Он улыбнулся ей и повернулся, чтобы закрыть окно, но передумал. В комнате между тем стало зябко, но в воздухе все еще витал неприятный запах. И он решил, что лучше померзнуть, чем нюхать эту вонь. Он пожал плечами, вернулся в свое кресло у камина и закончил начатую мысль:
— Грейвс, конечно, человек не из приятных, но назвать его зверем — это уж слишком.
— Да, конечно, — поспешила оправдаться мисс Пройслер. — Извините. Я взяла неверный тон. Только этот человек такой… — она поискала нужных слов, но только пожала плечами и ретировалась, обратив свой удар на ковер, который продолжала с ожесточением драить.
Взгляд Могенса застыл на конверте, лежащем перед ним. Деньги, находящиеся в нем, казалось, насмехались над ним и в то же время вводили в почти непреодолимое искушение. Они значили побег от жизни, которую и жизнью не назовешь, своего рода медленное, незаметное угасание. Отчего же он медлил? Может быть, потому, что глубокий внутренний голос предостерегал его от того, чтобы хоть на секунду связываться с Грейвсом.
Он задумчиво покачал головой. Его собственное поведение уже не удивляло его, а по-настоящему пугало. Оно было непостижимо.
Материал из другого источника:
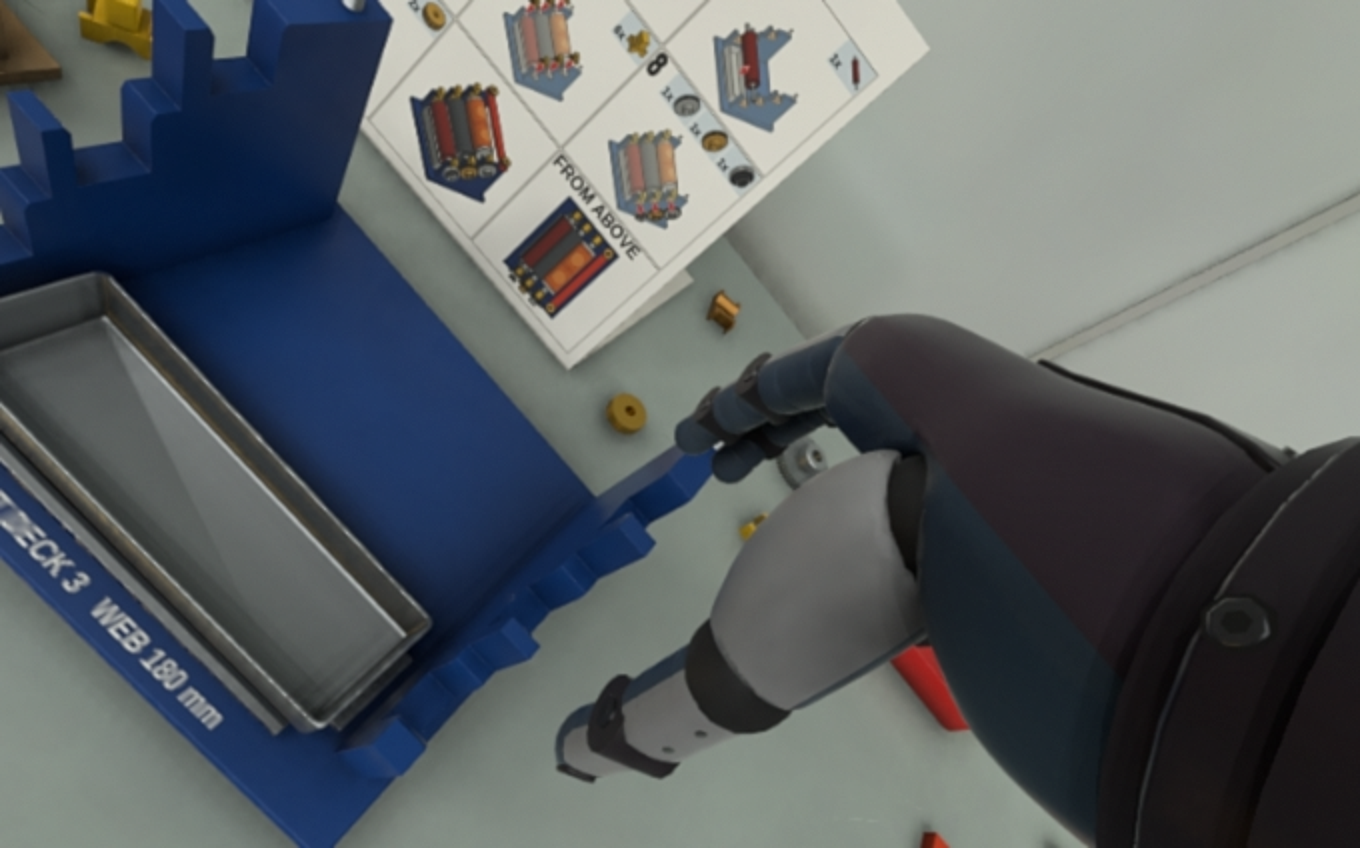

Он и не подозревал, как на самом деле ненавидит Грейвса.
Могенс потянулся к столу, налил себе чашку чая, не тронутого Грейвсом, и следом наполнил вторую.
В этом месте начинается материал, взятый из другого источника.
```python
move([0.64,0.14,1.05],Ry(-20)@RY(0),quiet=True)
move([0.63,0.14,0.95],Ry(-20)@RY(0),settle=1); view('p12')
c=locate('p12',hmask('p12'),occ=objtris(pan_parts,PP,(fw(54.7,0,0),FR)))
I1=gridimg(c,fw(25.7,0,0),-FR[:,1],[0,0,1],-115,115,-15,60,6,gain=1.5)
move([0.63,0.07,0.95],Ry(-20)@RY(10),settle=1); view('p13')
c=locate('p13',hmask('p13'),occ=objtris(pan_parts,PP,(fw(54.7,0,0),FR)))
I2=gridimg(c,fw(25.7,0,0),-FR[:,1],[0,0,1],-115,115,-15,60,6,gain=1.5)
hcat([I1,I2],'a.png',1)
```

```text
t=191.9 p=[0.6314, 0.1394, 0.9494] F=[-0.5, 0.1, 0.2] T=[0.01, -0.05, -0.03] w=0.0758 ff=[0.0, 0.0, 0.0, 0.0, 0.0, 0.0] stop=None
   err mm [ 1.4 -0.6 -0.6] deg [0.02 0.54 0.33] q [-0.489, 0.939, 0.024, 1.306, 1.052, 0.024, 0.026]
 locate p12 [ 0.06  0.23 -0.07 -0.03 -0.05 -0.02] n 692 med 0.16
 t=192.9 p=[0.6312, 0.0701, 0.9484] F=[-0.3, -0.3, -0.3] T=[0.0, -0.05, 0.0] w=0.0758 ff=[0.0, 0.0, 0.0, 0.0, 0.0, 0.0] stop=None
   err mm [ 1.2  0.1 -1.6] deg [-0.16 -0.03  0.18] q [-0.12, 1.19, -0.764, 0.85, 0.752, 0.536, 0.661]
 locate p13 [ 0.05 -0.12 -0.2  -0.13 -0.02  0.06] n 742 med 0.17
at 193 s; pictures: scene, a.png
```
— Присядьте, мисс Пройслер… Бэтти, — сказал он. — Мне надо с вами поговорить.
Мисс Пройслер с удивлением посмотрела на него, но сразу же поднялась и уже была готова сесть на стул, на котором до того сидел Грейвс, но вдруг передумала и пододвинула к столу другой.
— Мисс Пройслер, я больше четырех лет живу под вашим кровом, и за эти годы не было и дня, чтобы я не замечал вашей особой заботы обо мне, — начал он.
Мисс Пройслер пристально и немного настороженно посмотрела на него, но в ее глазах затеплилась робкая надежда. И Могенс понял, что начало было не слишком умным. Естественно, она поняла его неправильно, потому что так хотела понять. А он, напротив, вовсе не намеревался обнадеживать ее тем, что останется здесь, и, тем более, пойти навстречу ее ожиданиям. Чтобы выиграть время, он схватил одно из коричных печений мисс Пройслер и впился в него зубами. В следующую же секунду он выплюнул кусок, а остаток печенья швырнул в дальний угол, всеми силами борясь с дурнотой, которая подступила к горлу. Неимоверно отвратительный вкус заполнил всю ротовую полость. Могенса скрутило и едва не вырвало. Он мучительно сглотнул ком горькой желчи, поднявшейся из желудка, отчего тошнота стала еще ужаснее, но он мужественно боролся с ней, пускай из одного только абсурдного соображения, что после всего происшедшего не хватало только добить мисс Пройслер, испачкав рвотой ее ковер.